As we said at the start in WR 301, these articles are aimed at answering the popular argument in the anarchist milieu that the trade unions have always been reactionary. An article reprinted from the now defunct but still influential British paper Wildcat, expressing exactly these views, has recently appeared in the online library of libcom.org , so in this article we want to directly respond to this argument.
Why did workers create unions in the 19th century?
Wildcat's position is very simple: "the unions have sabotaged working class struggle since their inception."
Wildcat's version of history, which partly follows in the footsteps of John and Paula Zerzan, and Cajo Brendel, can easily be summed up. Back in the 18th century there were uncontrollable mobs, but in the early 19th century the working class movement reached a high point with the Luddites. From then on it was all downhill as the bourgeoisie ‘tamed' the workers' anger against capitalism by encouraging the creation of legalistic, pacifist trade unions and diverting workers' energies into parliamentary struggles for the vote.
The first problem with this argument is that it prompts the question: if the unions have always been reactionary why did workers ever create them in the first place? Why is it that, even today, while expressing their anger at the now reactionary unions' betrayals, and deep criticisms of this or that leader or union, workers still very often express the idea, especially in Britain, birthplace of trade unionism, that at some deep level the trade unions are still somehow ‘theirs', and therefore have to be defended?
The answer is: because the trade unions originally were theirs; they belonged to the workers, who built them to defend themselves against capital's attacks; fought for them; were persecuted, imprisoned and transported for the very act of belonging to them.

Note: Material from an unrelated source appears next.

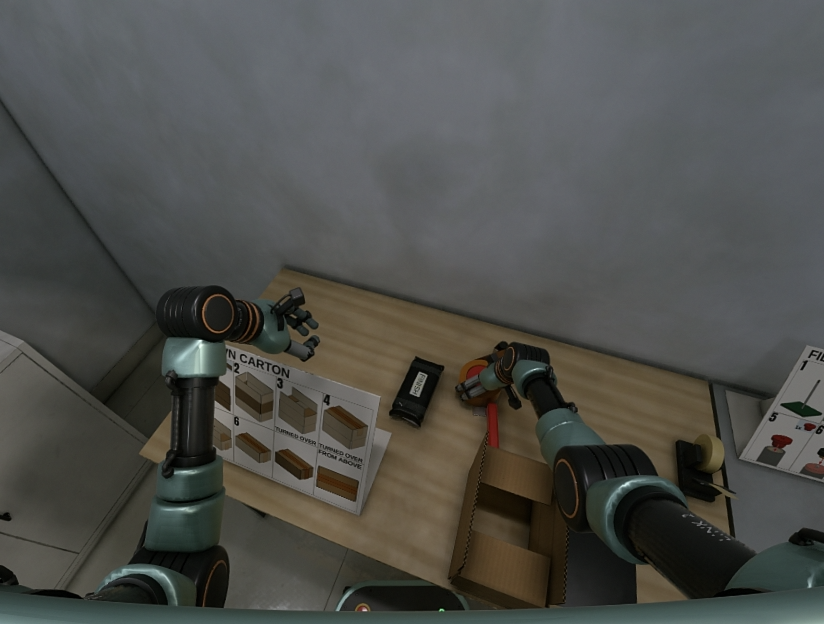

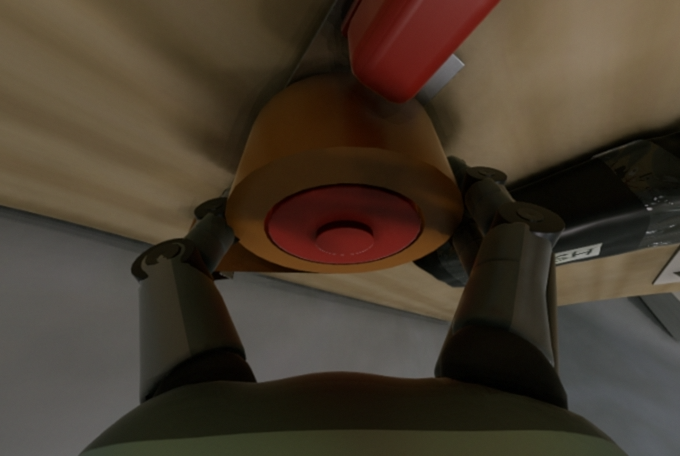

How did the working class in the 19th century not notice that the unions were, in fact, "sabotaging the working class struggle from their inception"? Although Wildcat doesn't say so, the logical conclusion from their argument is that the working class were somehow duped by the bourgeoisie into thinking that the unions were ‘their' organisations, when they were products of the bourgeoisie all along...
No, if the workers persisted in putting their energies into the building of trade unions, it was because this model of permanent mass organisation in the factories corresponded to their immediate and objective needs as a class, and they were prepared to invest all their energies in their defence against the bourgeoisie. And this is why, despite the betrayals of a union leadership which, yes, even in the mid-19th century, became deeply infected with opportunist and reformist ideas and practices (see WR 305), in this historical period the unions still expressed abundant proletarian life.
Was there an alternative to the unions?
For Wildcat the highly disciplined organisation and violent actions of the Luddites are the real alternative to the reactionary trade unions, even arguing that "Some kind of Luddite-style community organisation would be appropriate for workers in small, scattered work-places today."
But we need to put the Luddites in their proper historical context. As we showed in WR 301, in the early 19th century Luddism expressed the resistance of the skilled hand-loom weavers to the relentless advance of large-scale capitalist industry. Machine-breaking was a symptom of the weakness of this struggle, not strength, while the Luddites' clandestine organisation was an attempt to overcome the scattered nature of production in this declining sector, especially in conditions of heightened repression during wartime.
In contrast, it was the factory workers, especially in the textile industry, who increasingly took the lead in the workers' movement in this period, and whose struggles demonstrated an open, massive character; also highly disciplined but with very little violence, as in the first great cotton spinners' strike of 1818. Wildcat ignore all this, clinging to the argument that the only reason Luddism did not continue was that state repression had the effect of "opening up a space for parliamentarism and trade unionism, which was powerful enough to prevent a serious resurgence of Luddism." This is simplistic. But even Wildcat, which thinks that the Luddites are still a model to copy today, has to admit that this could only be relevant for small, scattered communities, when the working class today is precisely characterised by its concentration in massive urban and industrial areas, where its struggles tend to take on an open, mass character.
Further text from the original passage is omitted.